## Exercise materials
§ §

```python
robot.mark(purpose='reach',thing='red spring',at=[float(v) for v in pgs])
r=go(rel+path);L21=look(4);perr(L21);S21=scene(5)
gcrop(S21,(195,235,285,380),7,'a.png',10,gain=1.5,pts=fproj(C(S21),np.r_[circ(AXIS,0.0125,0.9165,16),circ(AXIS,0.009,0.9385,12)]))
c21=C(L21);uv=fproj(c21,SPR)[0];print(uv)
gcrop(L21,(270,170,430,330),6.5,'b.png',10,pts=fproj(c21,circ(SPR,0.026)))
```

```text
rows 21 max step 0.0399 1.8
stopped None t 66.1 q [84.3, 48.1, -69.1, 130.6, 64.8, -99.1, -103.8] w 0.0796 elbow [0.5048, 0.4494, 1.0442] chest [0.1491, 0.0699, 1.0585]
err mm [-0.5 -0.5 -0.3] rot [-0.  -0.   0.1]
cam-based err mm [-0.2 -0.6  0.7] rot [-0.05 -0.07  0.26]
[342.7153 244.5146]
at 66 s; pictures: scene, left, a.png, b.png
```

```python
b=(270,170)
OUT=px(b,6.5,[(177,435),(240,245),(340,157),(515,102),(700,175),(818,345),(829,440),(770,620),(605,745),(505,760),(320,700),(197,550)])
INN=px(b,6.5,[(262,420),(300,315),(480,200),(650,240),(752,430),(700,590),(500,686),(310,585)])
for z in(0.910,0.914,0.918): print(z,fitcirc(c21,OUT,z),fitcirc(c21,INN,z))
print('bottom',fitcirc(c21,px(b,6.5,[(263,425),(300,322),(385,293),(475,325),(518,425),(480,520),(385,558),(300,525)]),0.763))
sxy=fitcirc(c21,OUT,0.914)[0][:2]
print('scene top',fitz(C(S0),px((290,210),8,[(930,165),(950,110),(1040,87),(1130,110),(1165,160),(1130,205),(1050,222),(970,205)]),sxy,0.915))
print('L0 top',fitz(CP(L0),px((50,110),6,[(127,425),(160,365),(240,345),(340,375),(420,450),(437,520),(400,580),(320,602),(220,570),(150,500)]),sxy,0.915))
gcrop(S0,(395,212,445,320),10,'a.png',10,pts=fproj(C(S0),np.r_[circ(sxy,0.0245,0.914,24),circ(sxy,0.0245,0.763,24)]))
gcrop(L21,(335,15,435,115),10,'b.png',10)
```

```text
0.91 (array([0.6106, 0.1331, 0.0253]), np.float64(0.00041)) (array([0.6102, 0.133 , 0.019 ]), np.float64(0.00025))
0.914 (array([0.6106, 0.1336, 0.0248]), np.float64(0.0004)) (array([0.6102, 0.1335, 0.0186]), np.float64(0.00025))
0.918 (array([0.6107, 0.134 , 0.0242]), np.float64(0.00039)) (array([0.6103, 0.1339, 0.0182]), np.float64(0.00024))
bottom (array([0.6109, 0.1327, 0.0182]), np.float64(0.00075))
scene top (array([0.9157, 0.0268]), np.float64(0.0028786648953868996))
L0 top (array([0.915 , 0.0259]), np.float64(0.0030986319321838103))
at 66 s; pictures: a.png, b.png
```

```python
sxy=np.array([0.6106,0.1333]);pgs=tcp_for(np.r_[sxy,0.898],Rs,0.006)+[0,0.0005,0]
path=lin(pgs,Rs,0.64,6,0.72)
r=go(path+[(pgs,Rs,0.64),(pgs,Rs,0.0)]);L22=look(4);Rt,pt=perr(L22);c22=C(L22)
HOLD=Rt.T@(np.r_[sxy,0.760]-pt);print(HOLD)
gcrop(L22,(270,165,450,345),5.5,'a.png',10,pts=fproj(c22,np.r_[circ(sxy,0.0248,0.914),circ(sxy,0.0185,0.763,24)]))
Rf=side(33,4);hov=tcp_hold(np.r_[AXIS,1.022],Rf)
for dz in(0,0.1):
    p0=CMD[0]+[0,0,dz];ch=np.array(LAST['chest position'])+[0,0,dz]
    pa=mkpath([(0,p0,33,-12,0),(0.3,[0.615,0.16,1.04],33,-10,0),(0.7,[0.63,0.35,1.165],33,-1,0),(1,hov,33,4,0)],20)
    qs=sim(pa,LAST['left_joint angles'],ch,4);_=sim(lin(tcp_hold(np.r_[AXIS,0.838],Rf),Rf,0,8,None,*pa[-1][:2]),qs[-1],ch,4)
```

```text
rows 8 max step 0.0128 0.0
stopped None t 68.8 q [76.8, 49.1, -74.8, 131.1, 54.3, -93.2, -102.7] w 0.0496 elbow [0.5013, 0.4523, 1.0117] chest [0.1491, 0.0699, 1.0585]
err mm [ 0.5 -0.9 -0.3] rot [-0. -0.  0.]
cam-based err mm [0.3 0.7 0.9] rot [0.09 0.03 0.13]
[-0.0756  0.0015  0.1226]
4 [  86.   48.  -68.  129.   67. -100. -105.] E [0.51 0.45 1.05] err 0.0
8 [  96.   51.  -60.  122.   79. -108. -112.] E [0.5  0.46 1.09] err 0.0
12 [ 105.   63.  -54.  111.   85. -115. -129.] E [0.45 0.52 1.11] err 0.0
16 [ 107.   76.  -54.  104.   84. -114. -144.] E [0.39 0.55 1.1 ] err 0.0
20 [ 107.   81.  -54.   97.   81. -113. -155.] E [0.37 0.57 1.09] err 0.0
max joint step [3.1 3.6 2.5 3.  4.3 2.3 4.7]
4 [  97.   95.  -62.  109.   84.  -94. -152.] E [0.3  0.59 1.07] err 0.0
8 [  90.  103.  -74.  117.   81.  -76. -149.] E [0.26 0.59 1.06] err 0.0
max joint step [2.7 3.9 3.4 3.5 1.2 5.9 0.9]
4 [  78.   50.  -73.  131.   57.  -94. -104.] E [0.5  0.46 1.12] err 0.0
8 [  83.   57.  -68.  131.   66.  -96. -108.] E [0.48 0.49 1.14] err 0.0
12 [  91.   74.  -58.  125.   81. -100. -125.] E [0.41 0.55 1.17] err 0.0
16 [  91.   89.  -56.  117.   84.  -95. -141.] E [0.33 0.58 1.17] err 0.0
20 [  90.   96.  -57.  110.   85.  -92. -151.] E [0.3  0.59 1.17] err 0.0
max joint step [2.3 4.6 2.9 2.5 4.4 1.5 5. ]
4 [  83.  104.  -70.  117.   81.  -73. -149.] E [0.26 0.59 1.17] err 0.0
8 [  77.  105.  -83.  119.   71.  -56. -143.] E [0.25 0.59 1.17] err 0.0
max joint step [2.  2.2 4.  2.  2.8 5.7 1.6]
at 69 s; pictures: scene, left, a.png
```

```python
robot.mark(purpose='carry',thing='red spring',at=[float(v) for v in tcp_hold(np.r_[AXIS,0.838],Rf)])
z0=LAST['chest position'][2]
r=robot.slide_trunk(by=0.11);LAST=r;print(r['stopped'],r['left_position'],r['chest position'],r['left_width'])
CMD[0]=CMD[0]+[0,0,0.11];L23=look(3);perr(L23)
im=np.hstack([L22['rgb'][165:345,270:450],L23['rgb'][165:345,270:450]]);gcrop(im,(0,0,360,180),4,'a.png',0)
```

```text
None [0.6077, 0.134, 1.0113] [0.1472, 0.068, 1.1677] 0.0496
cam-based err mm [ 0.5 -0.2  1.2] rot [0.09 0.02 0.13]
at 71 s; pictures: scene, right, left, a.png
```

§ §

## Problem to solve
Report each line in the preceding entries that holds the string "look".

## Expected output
r=go(rel+path);L21=look(4);perr(L21);S21=scene(5)
r=go(path+[(pgs,Rs,0.64),(pgs,Rs,0.0)]);L22=look(4);Rt,pt=perr(L22);c22=C(L22)
CMD[0]=CMD[0]+[0,0,0.11];L23=look(3);perr(L23)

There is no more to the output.